Di antara keduanya, penulis paling suka dengan tema pertama. Kisah cinta sepasang bocah. Luar biasa manis. Chemistry akting yang dibangun karakter Joe Lamb dan Alice Dainard sangat terasa. Mengingatkan penulis dengan mantan yang juga dulu malu-malu kucing. Namun minus acara kunjungan tengah malam lewat jendela kamar (sial, Alice memang sukses membuat iri).

Dan, Elle Fanning, adalah kesegaran utama film ini. Cantik. Kecantikan mudanya sangat sadis. Tajam. (Entah dulu dikasih makan apa hingga menjadi cantik sekali seperti ini) Mirip mantan dulu (mimpi). Biarpun didandani ala zombie sekalipun, Elle masih cantik dan memikat (sudilah tuk digigitnya). Joel Courtney, he's so so lucky.

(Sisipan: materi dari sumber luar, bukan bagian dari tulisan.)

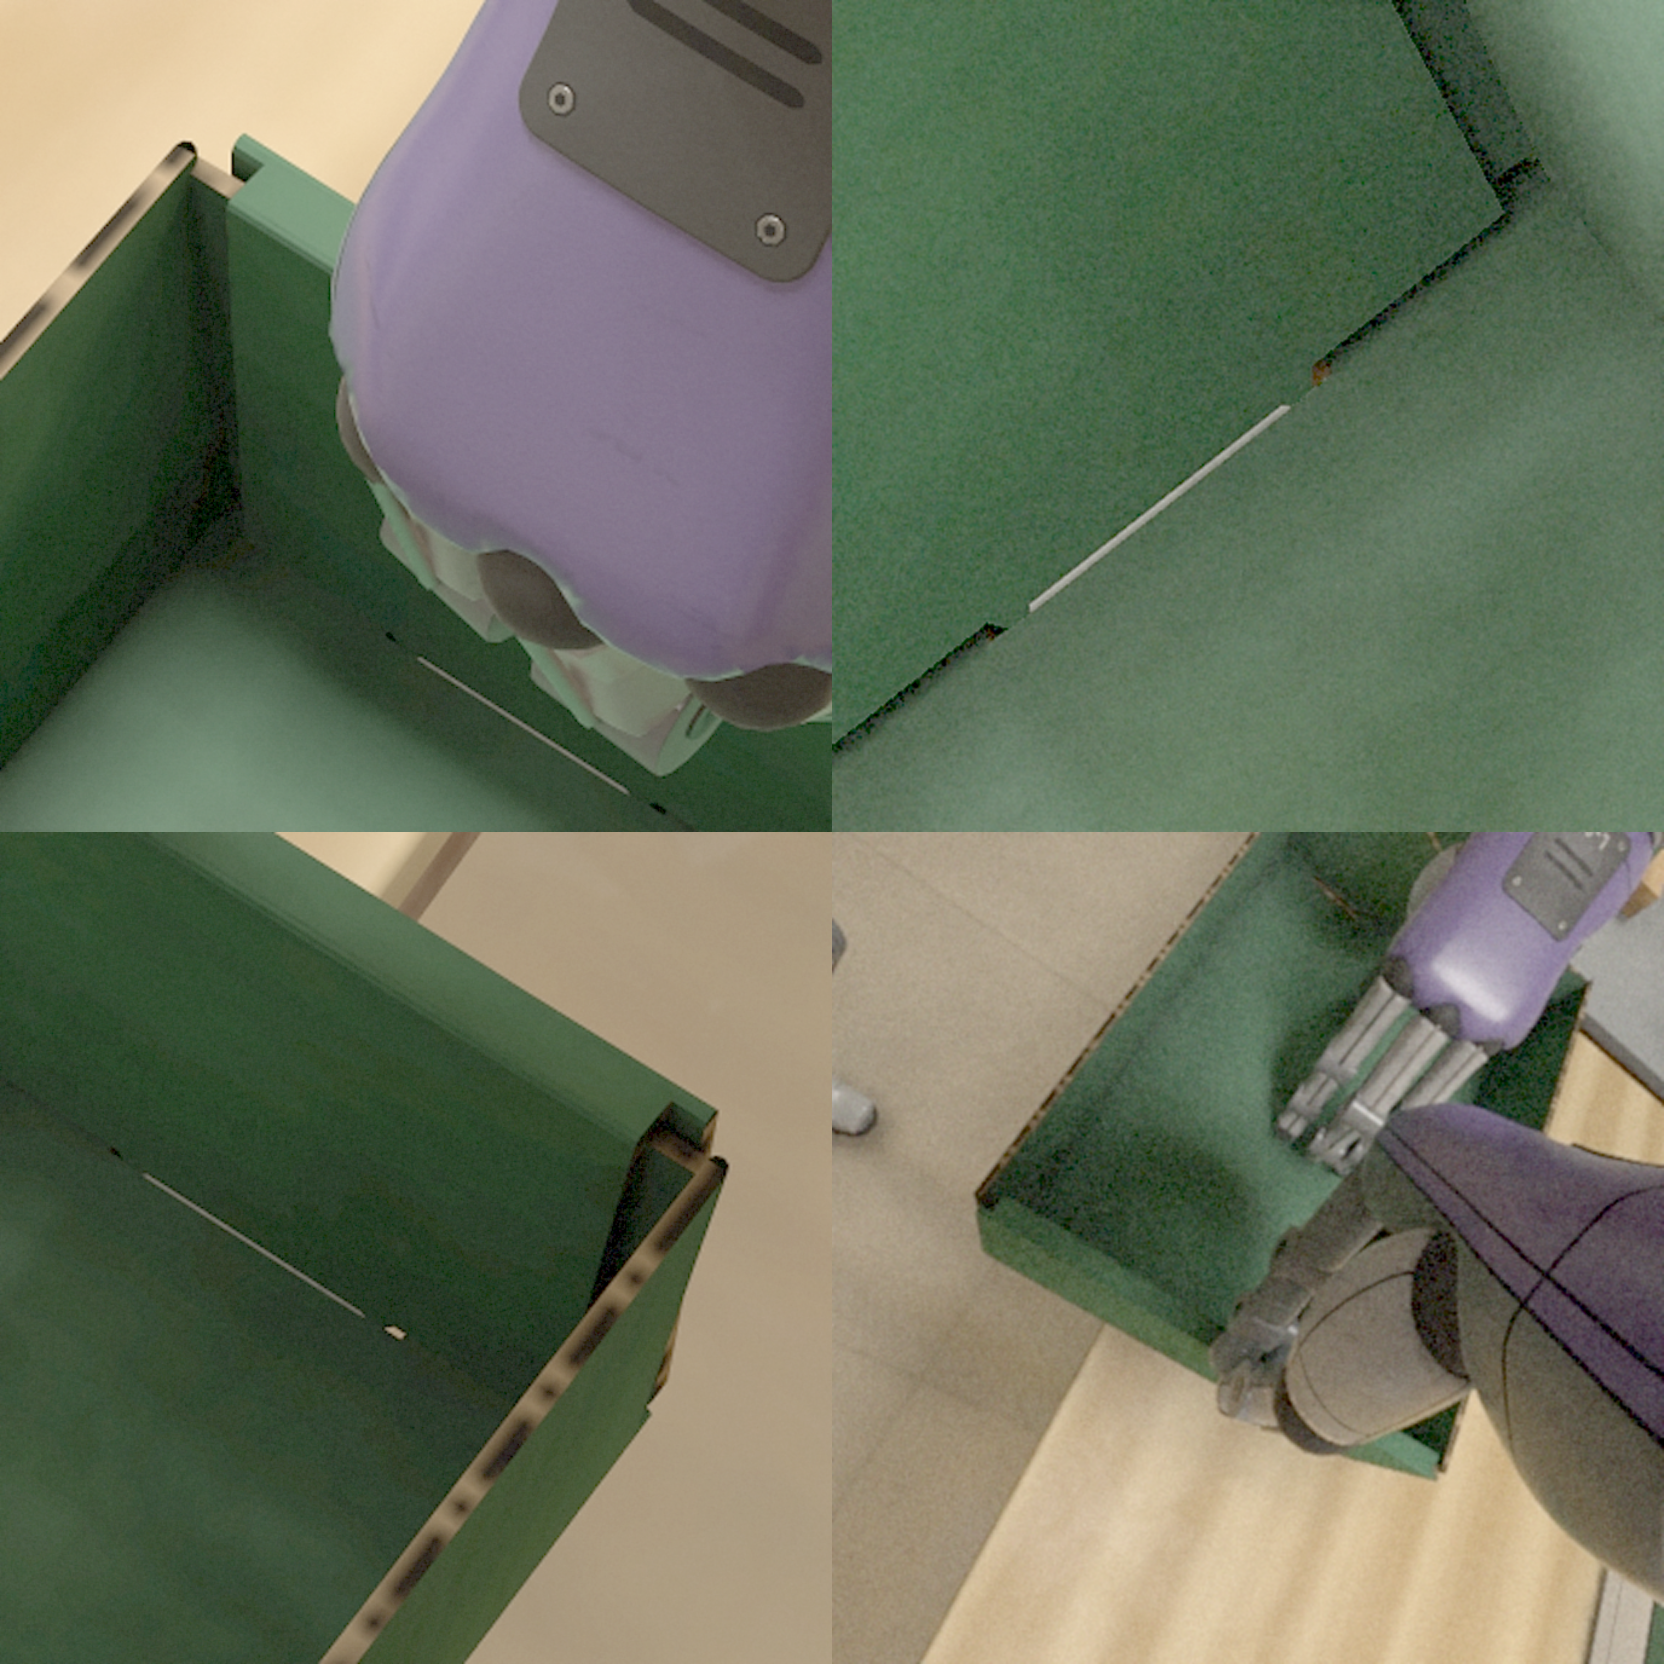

Penampilan Elle memang membuat betah menonton film ini. Momen paling manis adalah momen ketika para sineas cilik melakukan shooting di stasiun kereta. Disitulah dimulai "percikan" butir-butir cinta Joe kepada Alice. Manis. Tak lama kemudian production valuee!!! Kisah cinta dua insan disapu badai kereta api yang lepas kendali. Badai kereta api keluar lajurnya ditampilkan dengan megah dan mantap. Production value!

Tema lain, tentang bad thing. Awalnya, sanggup menarik rasa penasaran. Penampilan bad things dikelola secara sembunyi-sembunyi lalu meningkat. Bagus. Misteri yang dibangun bisa tertangkap baik. 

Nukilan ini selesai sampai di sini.